French bishop (1796–1848)

John Stephen Bazin (October 15, 1796-April 23, 1848) was the third Roman Catholic Bishop of Vincennes (now the Archdiocese of Indianapolis).

==Life==
Jean Etienne Bazin was born at Duerne, near Lyon, on October 15, 1796, the fourth of nine children of Jean-Antoine and Claudine (née Ville) Bazin. He was educated in his native country and ordained in Lyon Cathedral on July 22, 1822.

In November 1830, he arrived in the United States and began his labours among the Roman Catholics of Mobile, Alabama, where for seventeen years he worked for the religious instruction of the young, organizing the Sunday schools and establishing the Catholic Orphan Asylum Society. He was also the vicar-general of the diocese.

In 1846 at the request of Bishop Michael Portier, Bazin went to France to secure the services of the Society of Jesus for Spring Hill College of Mobile, Alabama, and of the Brothers of the Christian Schools for the Boys' Orphan Asylum. In both efforts he was successful.

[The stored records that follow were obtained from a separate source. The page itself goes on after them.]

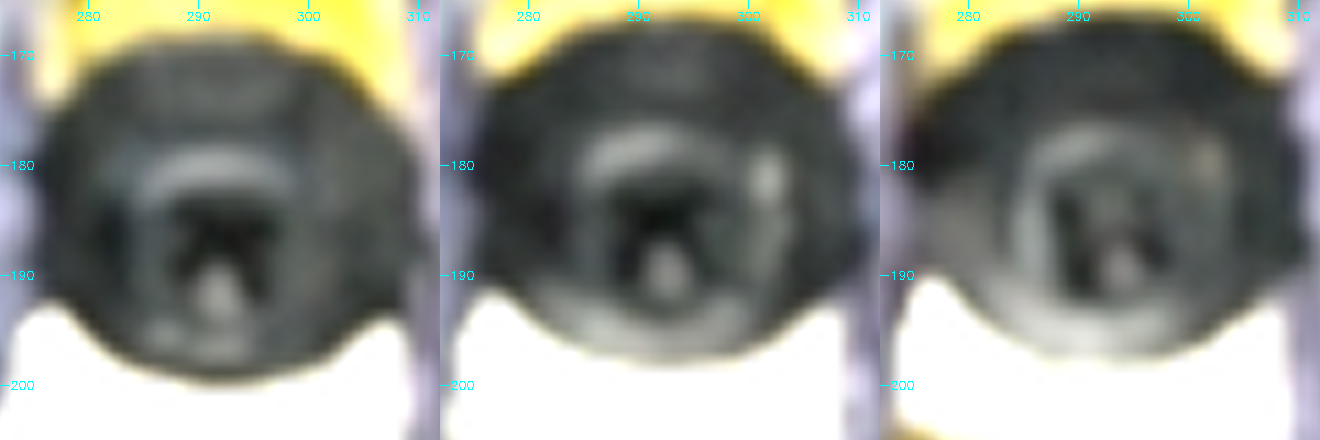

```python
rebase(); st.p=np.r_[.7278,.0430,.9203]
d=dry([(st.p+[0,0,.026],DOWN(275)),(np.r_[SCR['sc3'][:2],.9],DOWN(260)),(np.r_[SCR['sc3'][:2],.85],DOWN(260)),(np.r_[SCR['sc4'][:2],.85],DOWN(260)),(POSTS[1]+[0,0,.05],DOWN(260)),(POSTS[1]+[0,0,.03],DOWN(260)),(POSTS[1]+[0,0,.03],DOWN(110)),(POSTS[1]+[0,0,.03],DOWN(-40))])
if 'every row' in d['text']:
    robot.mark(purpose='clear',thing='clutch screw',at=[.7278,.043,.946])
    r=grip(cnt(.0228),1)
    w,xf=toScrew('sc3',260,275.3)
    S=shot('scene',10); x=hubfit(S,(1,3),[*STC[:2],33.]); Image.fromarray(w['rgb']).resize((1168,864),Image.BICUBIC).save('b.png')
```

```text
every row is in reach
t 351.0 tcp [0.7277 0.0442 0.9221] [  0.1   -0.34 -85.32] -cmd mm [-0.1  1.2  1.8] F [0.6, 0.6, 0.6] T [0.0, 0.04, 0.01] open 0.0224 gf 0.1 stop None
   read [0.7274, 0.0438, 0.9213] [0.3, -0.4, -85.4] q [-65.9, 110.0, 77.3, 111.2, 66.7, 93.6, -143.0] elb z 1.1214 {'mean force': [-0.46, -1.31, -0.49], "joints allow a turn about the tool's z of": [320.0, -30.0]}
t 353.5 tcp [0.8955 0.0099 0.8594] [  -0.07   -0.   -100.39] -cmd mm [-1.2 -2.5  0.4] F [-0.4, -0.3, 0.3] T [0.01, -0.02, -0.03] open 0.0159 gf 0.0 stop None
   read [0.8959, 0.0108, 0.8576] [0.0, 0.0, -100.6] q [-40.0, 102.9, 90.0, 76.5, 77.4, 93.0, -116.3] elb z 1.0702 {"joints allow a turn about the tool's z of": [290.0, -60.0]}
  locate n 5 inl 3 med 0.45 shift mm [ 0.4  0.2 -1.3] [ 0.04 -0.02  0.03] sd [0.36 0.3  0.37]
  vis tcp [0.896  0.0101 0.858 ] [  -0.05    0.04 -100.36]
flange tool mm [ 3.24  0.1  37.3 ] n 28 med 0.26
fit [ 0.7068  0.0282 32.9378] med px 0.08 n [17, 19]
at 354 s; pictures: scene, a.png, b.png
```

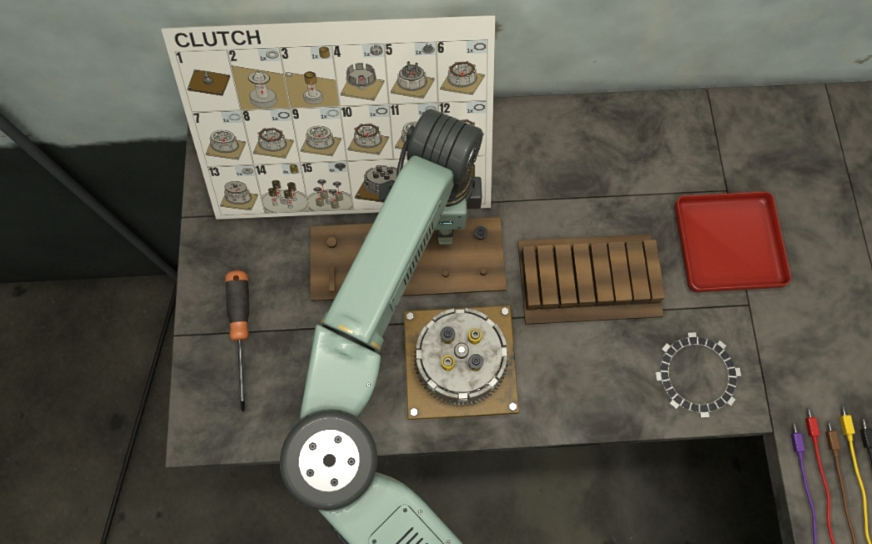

When Célestine Guynemer de la Hailandière, Bishop of Vincennes, resigned his see in 1847, Bazin was consecrated his successor on the 24th of October of that year.

Bazin reassured Theodore Guerin that her congregation, the Sisters of Providence of Saint Mary-of-the-Woods, could continue despite numerous issues they had had with Bishop de la Hailandière, who had banished Guerin from the diocese and threatened excommunication. In a letter to another bishop, Jean-Baptiste Bouvier of Le Mans, Guerin described Bazin as "pious, humble, and of an amiable simplicity."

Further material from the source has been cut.